Farmers are ordained land-priests who preside over the Table of Plenty that this country and the rest of the world depends upon for sustenance.  They may not wear stoles, collars, or chasubles as an outward sign of their ministry, but the holy robes they wear are the flannel shirt, the John Deere cap, and their blue jeans. Their altars are the very fields that they come to season after season with seed, plow, planter, and combine. Their chalices are the storage bens, trains, and trucks filled with grain that will move through the rest of the world.  From their temple- fields they teach and proclaim that the harvest is great, but the workers are few.  There is much to be gained in properly prepared soil,  the planting of the right type of seed, and harvesting your crop at just the right time, but not everyone is willing to actually move from knowing to doing.  Not everyone is prepared to really hear what God is saying and then change their lives so that they bear more fruit.  Not everyone is willing to risk following their heart so that they might reap the harvest of what it is calling you to do.  Not everyone is willing to let go of their need to cling to  fear in order to feel the harvest of giving and receiving love. 
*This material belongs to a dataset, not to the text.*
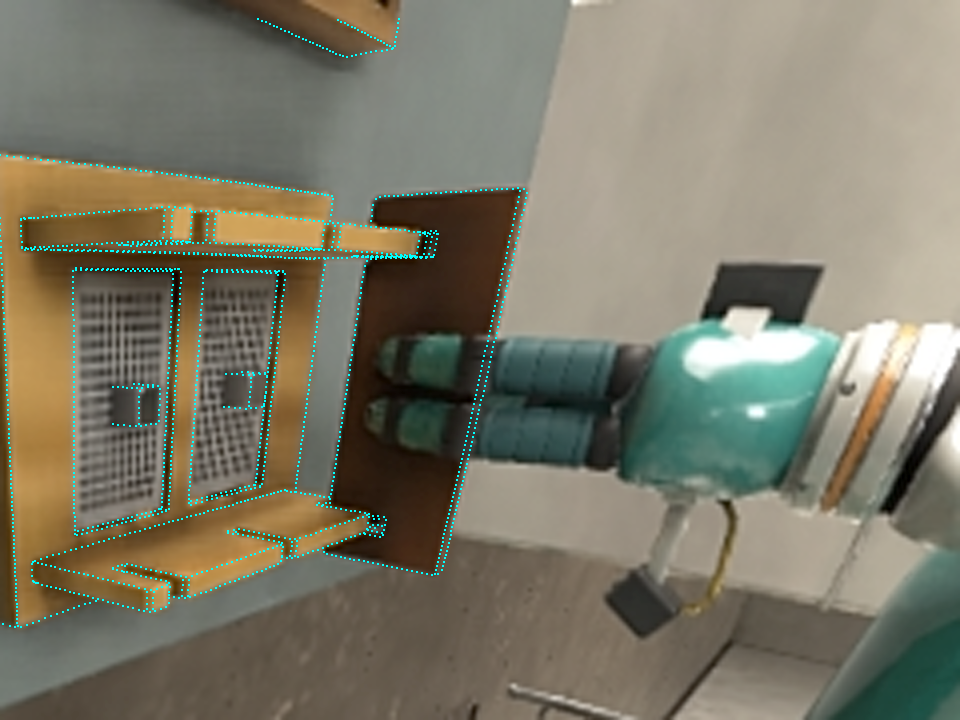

In this season of harvest, remember to thank a farmer.  They are sign and symbol of the under-celebrated and forgotten sacrament of sowing and reaping.  They are the sages of seeds, planting, harvesting, and giving. They love a life that we take for granted. They love God humbly, silently, deeply, and in their own profound way.  They are the present-day gospel writers, men and women who have devoted their lives to the land.  They are the saints of fertile soil and the holy harvesters of abundance whose spirits unknowingly teach us how to prepare the soil, how to plant a seed, how to care for it, and grow a field of miracles and answered prayers. They weather every storm, political, financial, and physical, walk on water,( whether it falls from the clouds or not) raise to life what seemed dead, feed the hungry, move grain-mountains, find what has been lost, and part the seas of a rainy season in order to find dry land.  Every neighbor in need is their family...their brother and sister. They carry their cross without complaint, and rise up from every kind of death and grave situation. They are the builders of a kingdom that is always in front of us, but not always recognized as the heaven it is.  They pray in their tractors, their pickups, their machine sheds, and their fields.  Farmers love like saints and live like servants.  They are faithful to the Creator of Seed and Soil, both in poverty and wealth.

In this season of harvest and thanksgiving,  I have to thank my deceased father for the privilege of watching a saint at work.  I have to thank my brother for carrying on his legacy of sowing and reaping.  I have to thank my grandfathers for their holy laboring and the legacy of planting and harvesting that they left me and my children.  My life isn't being lived out on a farm like the one I grew up on, but I am able to "farm" in my own unique way because of their love for farming.  I learned how to plant seeds of love, hope, and faith.  I learned how to care for the soil of my heart.  I learned how to grow miracles of every kind and share what I've harvested with my children, my family, and the rest of the world, both in small and large ways.  I learned a reverence for the earth of our hearts and minds, and am careful to be aware of what  I choose to plant and grow there.  I learned how to work hard, believe big, and have fun while doing it.  I learned who God is, and the sheer power of what God can do because I spent my childhood on a farm. Thank you, Dad!  Thank you, Doug!  Your laboring does not go unnoticed.  May your harvesting always wear the strong crown of abundance and overflow with prosperity of every kind.